Obviously what I should do is buy some in-spec rear speakers (or a whole new system), but cash is tight right now. The system sounds much better as 5.1 even with these old sony speakers, than it does as 3.1 if I don't use them.

The surround speakers are restricted range, with a 180Hz crossover set on the amp, so they are not trying to put out loads of bass (they only have 2 inch cones on them), and it seems bass signals through low impedance speakers are the most demanding, not midrange/treble.

What say you all?

Thanks!
Jon
 
I highly doubt it would fry anything with normal volumes and Onkyo would likely go in to protection mode first.

You can basically buy any 6-8ohm (nominal impedance) speakers used from ebay or gumtree for pocket money if you are too afraid to use the Sonys.
 
Each channel in your onkyo runs on a separate amp. Each of those amps is 6-8 ohm stable. Your 3 ohm speakers are going to put an increased load on your Onkyo. However, Onkyos typically have an internal circuit breaker so if it's too much it'll over heat and shut down. It shouldn't fry anything. The situation improves a lot if you cross the rear channels over like at 80 or 100 and do not run them full range. Many speakers have a nominal impedance and the lower frequencies often drive the impedance down. The higher frequencies also take less power, generate less heat, etc.

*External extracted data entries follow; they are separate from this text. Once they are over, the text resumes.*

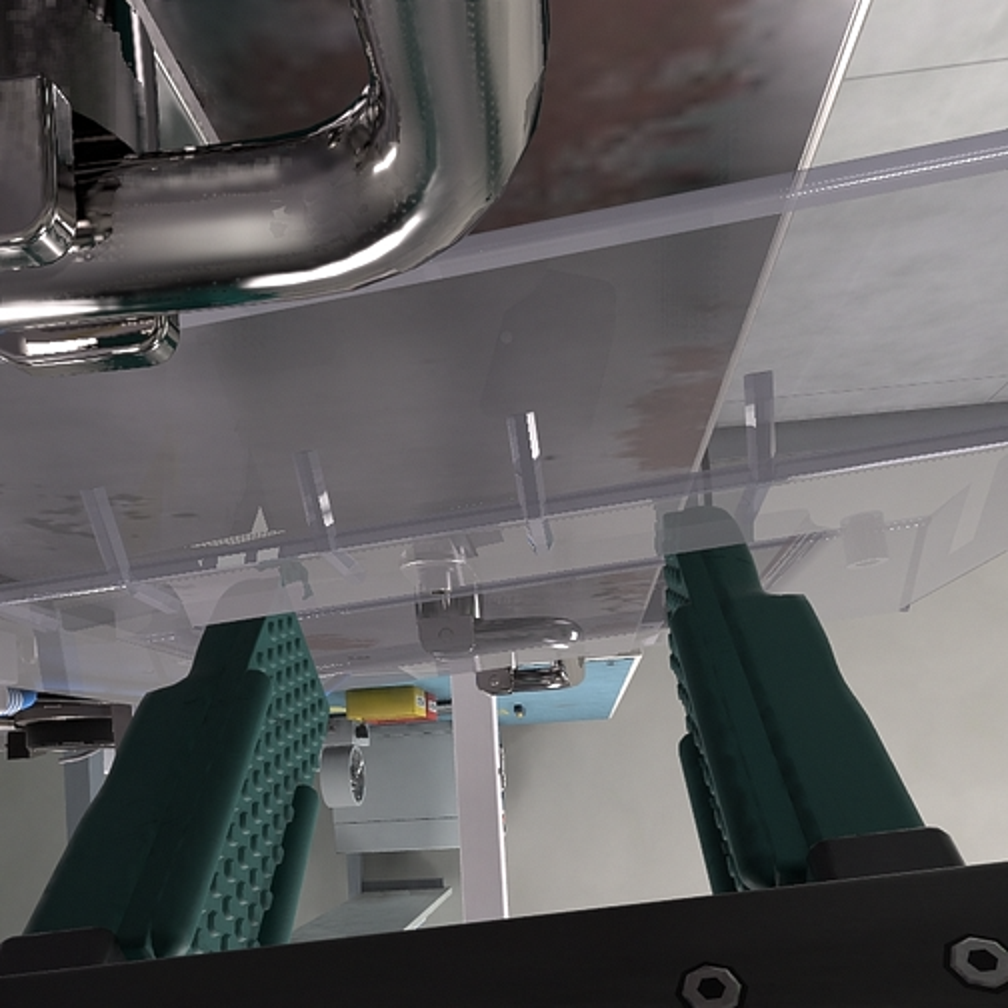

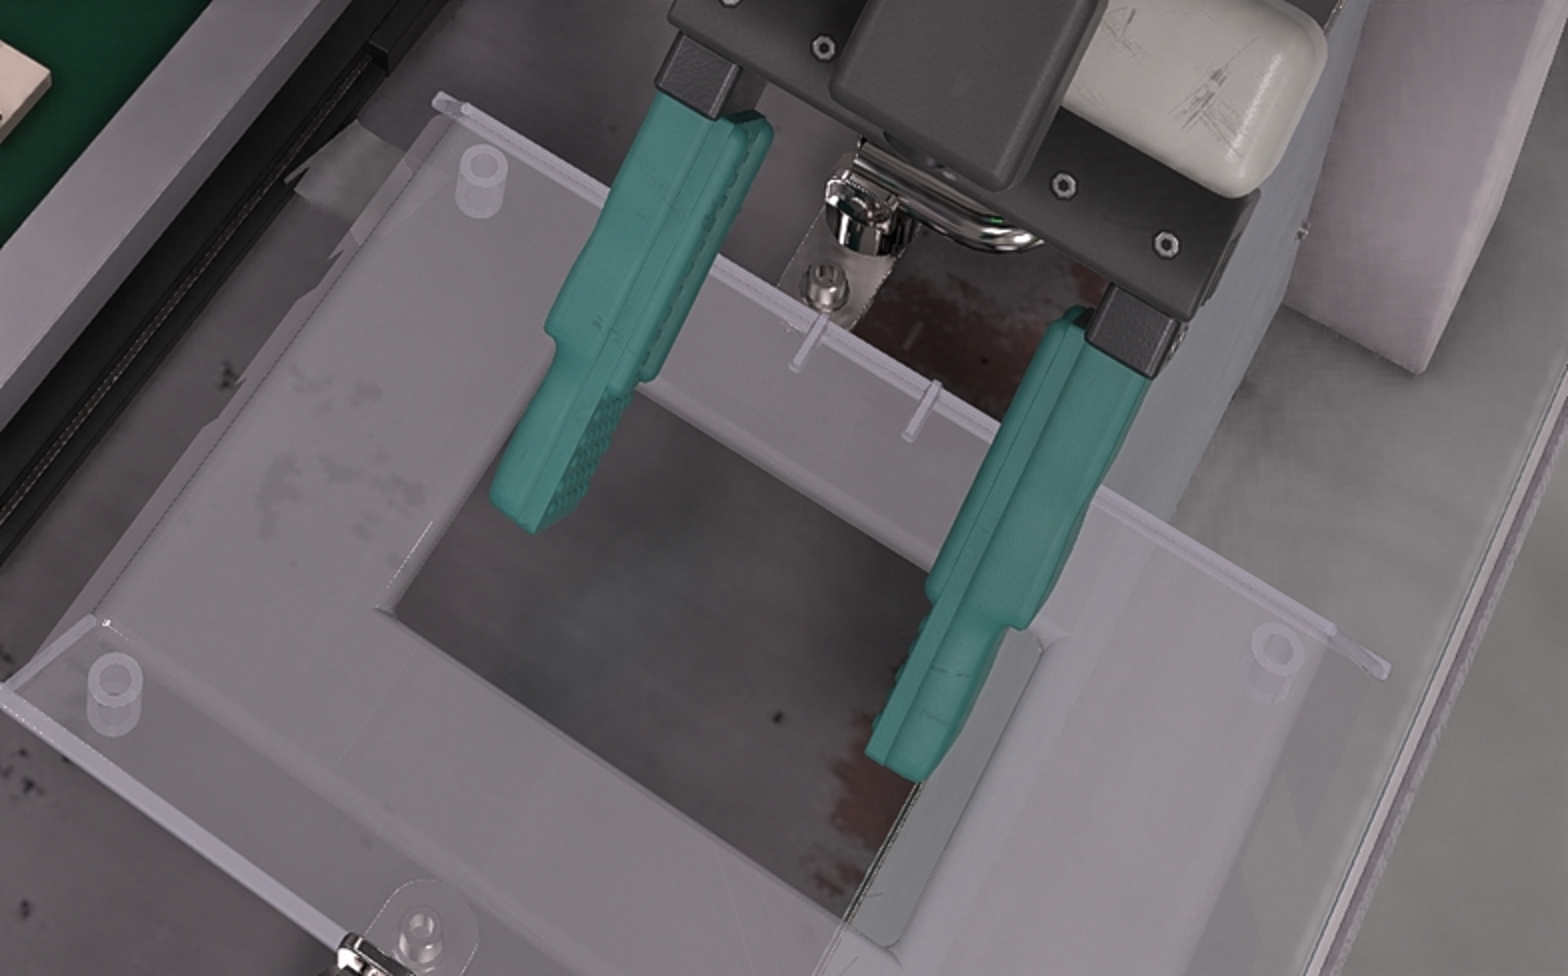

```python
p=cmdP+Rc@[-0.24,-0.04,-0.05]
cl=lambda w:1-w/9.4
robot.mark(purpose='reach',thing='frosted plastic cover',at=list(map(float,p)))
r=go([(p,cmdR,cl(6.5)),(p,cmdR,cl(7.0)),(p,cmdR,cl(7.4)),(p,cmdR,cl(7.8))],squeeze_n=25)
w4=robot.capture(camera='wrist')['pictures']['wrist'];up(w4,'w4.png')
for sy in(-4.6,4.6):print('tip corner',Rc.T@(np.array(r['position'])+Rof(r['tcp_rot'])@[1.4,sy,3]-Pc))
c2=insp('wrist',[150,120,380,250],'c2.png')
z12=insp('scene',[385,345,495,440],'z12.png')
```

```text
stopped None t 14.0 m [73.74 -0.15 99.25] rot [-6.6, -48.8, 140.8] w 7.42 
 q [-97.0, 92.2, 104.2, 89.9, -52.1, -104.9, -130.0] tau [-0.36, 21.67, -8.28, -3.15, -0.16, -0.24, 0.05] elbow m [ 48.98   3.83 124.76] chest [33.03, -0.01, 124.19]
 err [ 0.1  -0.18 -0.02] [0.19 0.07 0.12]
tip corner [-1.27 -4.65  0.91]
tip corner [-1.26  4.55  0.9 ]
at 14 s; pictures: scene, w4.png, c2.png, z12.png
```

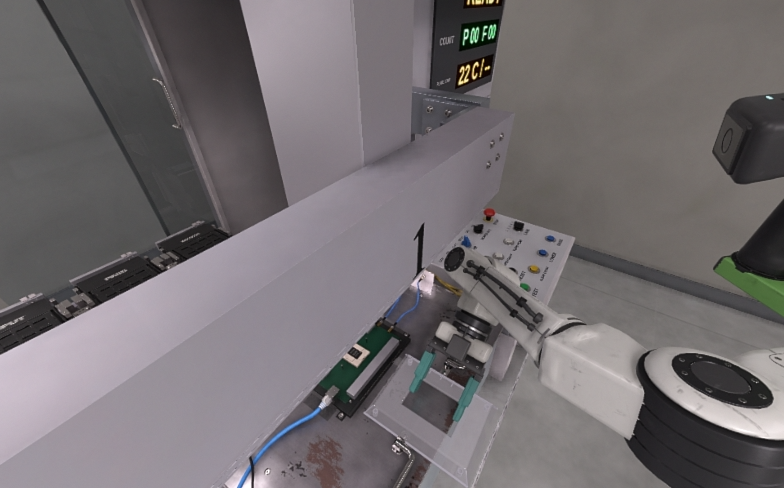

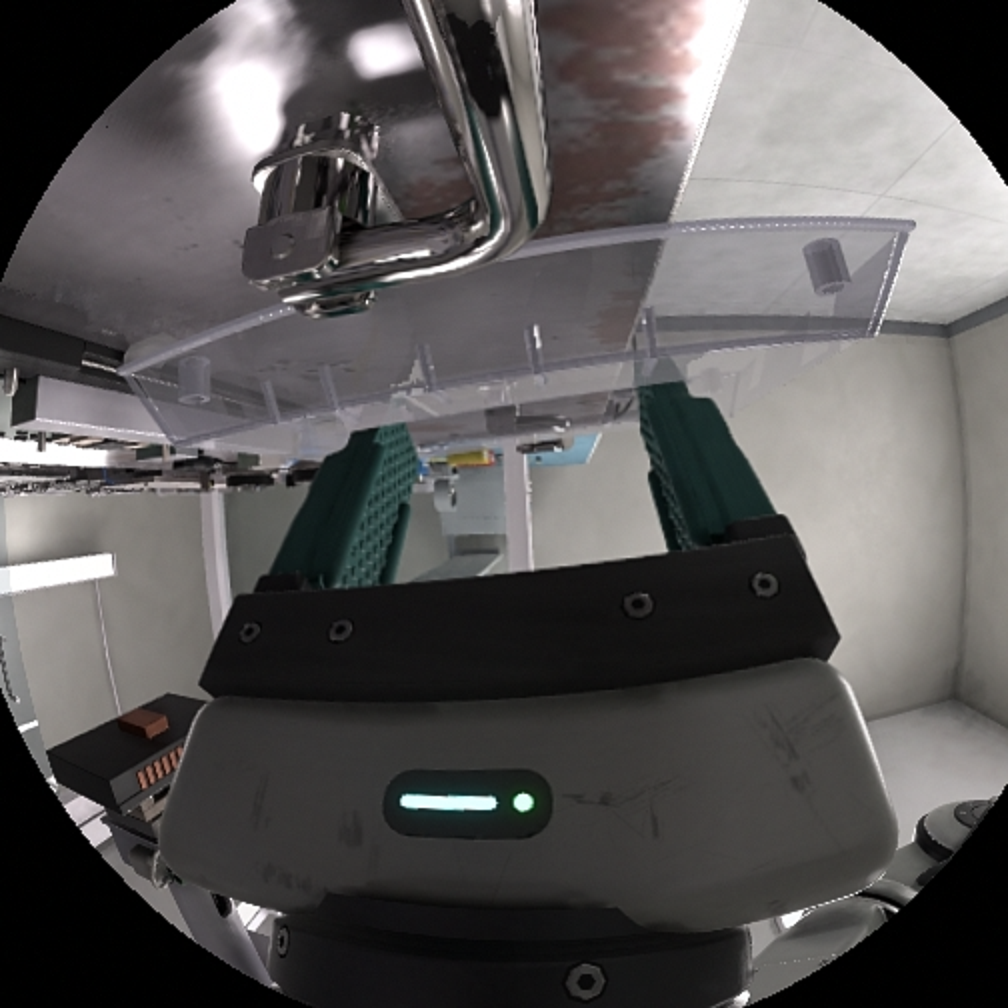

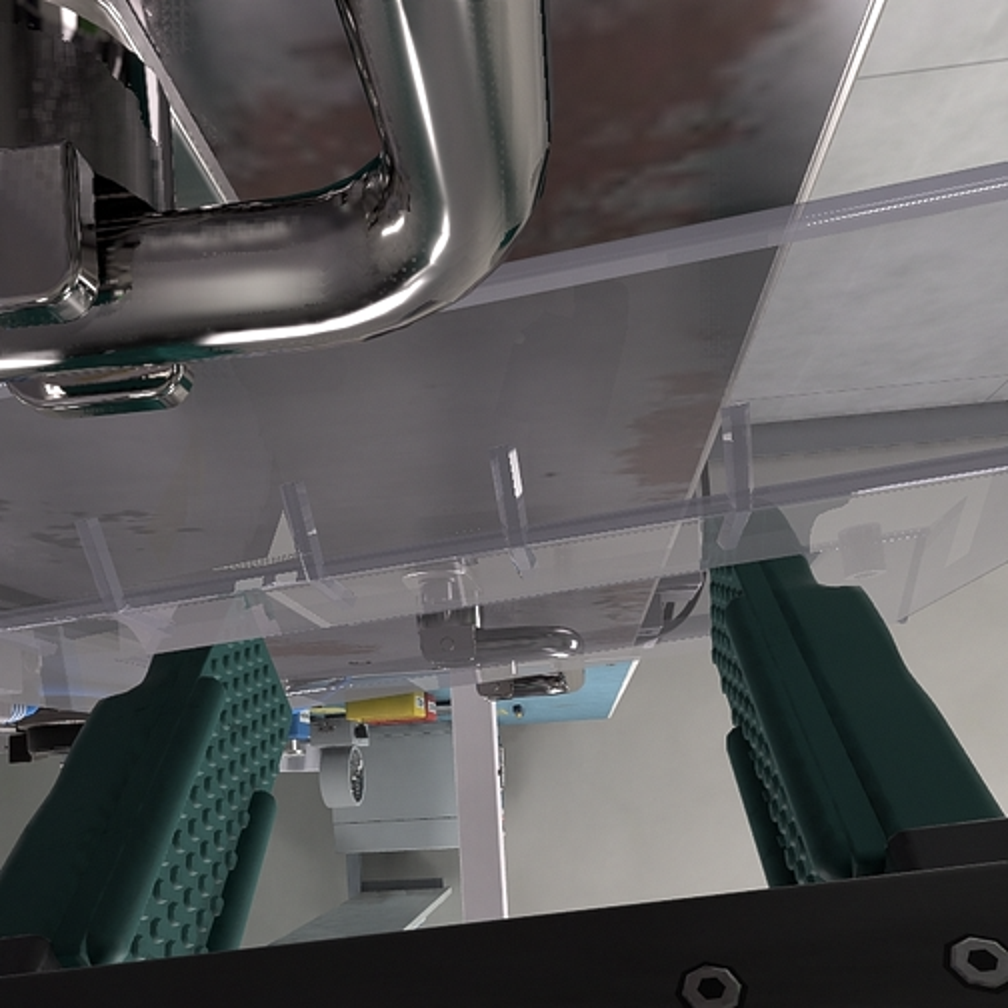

I'd hook them up, cross them over at 80 or 100 or such and test.
 
Thanks both, that sounds reasssuring. The sonys aren't really that great but they are nice and unobtrusive in the living room, and i've certainly had my money's worth out of the onkyo, so i'm giving it a go and working well so far. Certainly not noticing any extra heat from the amp.
Appreciate the help!

(edit - and wow, my signature is about 15 years out of date - time flies!)